The Global Economic Policy Uncertainty Index, at its highest level since 1997, has been extremely elevated for the past 18 months. Dhawan attributes the uncertainty in no small part to the imposition of tariffs by the world’s two largest trading partners, the U.S. and China, on each other’s exports.
“Although there are other trade skirmishes [between Japan and Korea, the ongoing Brexit saga, the Catalonia secession in Spain, and even the September missile attack on Saudi oil facilities] the U.S.-China trade spat takes center stage.”
The forecaster posits that as management of U.S.-based global companies consider moving factories out of China and undoing supply chains they spent decades establishing, “their primary focus is on the vexing issue of building new supply chains and not on expanding existing business capacity, i.e. hiring.”

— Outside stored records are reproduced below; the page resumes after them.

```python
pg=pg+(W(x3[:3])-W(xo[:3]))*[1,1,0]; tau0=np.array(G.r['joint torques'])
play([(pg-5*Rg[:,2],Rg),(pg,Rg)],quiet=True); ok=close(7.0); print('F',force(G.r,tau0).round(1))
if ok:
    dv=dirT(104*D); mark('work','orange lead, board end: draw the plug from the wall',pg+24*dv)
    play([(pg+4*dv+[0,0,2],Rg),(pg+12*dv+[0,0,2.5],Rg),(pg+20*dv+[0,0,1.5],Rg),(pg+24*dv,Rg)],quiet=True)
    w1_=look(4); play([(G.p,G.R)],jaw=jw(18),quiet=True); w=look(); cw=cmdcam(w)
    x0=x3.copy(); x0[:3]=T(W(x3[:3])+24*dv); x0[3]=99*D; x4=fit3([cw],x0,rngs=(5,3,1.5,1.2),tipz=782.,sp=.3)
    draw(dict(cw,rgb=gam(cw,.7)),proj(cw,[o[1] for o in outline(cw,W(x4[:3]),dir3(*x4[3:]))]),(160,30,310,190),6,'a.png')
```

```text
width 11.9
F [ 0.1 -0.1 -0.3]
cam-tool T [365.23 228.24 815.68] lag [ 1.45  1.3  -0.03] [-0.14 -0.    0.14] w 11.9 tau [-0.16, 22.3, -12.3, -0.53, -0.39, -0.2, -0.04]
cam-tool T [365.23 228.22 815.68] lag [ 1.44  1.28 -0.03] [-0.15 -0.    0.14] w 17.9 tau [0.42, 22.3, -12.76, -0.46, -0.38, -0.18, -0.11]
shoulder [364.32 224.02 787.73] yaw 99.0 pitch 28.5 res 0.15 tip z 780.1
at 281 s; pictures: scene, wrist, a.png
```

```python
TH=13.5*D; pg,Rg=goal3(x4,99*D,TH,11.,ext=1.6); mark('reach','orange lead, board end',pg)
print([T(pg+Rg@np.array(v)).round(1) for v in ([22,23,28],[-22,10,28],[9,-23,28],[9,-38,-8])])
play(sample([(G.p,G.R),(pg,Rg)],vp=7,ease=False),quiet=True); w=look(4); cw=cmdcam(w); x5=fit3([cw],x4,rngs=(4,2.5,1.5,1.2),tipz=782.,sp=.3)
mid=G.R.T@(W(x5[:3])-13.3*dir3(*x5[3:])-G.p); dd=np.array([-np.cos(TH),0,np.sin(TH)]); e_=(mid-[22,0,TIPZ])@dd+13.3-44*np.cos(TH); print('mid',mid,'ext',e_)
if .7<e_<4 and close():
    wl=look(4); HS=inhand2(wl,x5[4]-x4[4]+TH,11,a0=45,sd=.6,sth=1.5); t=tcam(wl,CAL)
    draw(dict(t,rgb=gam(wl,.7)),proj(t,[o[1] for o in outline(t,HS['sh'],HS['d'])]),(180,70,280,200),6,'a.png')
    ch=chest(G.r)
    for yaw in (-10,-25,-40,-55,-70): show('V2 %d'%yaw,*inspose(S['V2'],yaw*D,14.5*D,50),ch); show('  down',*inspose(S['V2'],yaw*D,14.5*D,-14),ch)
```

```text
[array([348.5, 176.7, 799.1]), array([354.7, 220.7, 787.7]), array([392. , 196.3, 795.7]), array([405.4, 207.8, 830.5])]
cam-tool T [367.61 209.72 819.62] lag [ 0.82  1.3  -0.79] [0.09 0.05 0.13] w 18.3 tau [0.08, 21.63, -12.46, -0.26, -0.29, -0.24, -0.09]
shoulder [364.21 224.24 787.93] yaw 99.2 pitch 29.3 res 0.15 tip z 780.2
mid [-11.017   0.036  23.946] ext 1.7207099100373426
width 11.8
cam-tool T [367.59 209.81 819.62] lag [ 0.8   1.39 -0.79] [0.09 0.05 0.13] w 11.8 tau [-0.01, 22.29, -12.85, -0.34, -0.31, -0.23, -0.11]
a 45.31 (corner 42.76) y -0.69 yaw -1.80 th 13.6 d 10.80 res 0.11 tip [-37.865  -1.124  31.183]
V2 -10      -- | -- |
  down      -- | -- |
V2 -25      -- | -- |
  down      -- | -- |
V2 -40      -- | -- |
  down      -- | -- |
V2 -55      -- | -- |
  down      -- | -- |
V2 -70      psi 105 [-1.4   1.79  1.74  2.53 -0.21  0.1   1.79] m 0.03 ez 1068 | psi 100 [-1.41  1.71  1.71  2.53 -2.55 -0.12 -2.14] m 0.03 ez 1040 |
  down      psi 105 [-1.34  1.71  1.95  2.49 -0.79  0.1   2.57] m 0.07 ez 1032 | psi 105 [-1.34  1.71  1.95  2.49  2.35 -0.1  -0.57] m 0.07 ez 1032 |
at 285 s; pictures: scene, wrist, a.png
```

The fallout is readily apparent in investment growth rates. Business investment declined 3.0 percent in the third quarter of 2019, after dropping 1.0 in the previous quarter, which was a dramatic contrast to the first half of 2018, when investment grew 8.4 percent following the Tax Cuts and Jobs Act of 2017. Two other factors, or shocks, contributed to weak investment – reduced fracking investment due to falling oil prices, and the impact of the March 2019 grounding of the Boeing 737 MAX on high tech manufacturing. Looking forward, the Institute for Supply Management Manufacturing Index is below 50, signaling future contraction in the industrial sector.
As for consumer confidence, a 10-point market drop since Aug. 2019 could signal a consumption growth slowdown. The last three Federal Reserve rate cuts should have boosted consumption by lowering interest rates for car loans and on new or refinanced mortgages. However, Oct. 2019 vehicle sales of 16.5 million units were much lower than the average 17.0 million units sold the previous three months.
Damage from the last few quarters of deficient investment growth will be evident in subpar GDP growth, less than 1.5 percent on average in the coming quarters. And Dhawan characterizes business investment equipment growth as “nonexistent” until Boeing’s woes end in mid-2020.
“As growth drops well below the 1.8 percent growth potential, the Fed will be forced to cut rates several times in early 2020, most likely during the March and June meetings of the Federal Open Market Committee,” Dhawan said.
Even with these cuts, Dhawan anticipates GDP growth to drop to 2.3 percent in 2019, then decline to 1.5 percent in 2020 and improve to 1.8 percent in 2021.
“The election will be over by 2021, hopefully, and no matter who is in the White House, businesses can plan again with somewhat more certainty than at present,” Dhawan said.
Highlights from the Economic Forecasting Center’s National Report
- Overall GDP growth will be 2.3 percent in 2019, 1.5 percent in 2020 and 1.8 percent in 2021.
- Investment growth will be 2.2 percent in 2019, 0.3 percent in 2020 and 2.5 percent in 2021. Monthly job gains will be 165,300 in 2019, drop to 90,600 in 2020 and rise to 94,700 in 2021.
- Housing starts will average 1.256 million in 2019, 1.215 million in 2020 and 1.220 million in 2021. Vehicle sales will average 16.9 million in 2019, 15.8 million in 2020 and 15.5 million in 2021.
- The 10-year bond rate will average 2.1 percent in 2019 and 2020, then rise to 2.7 percent in 2021.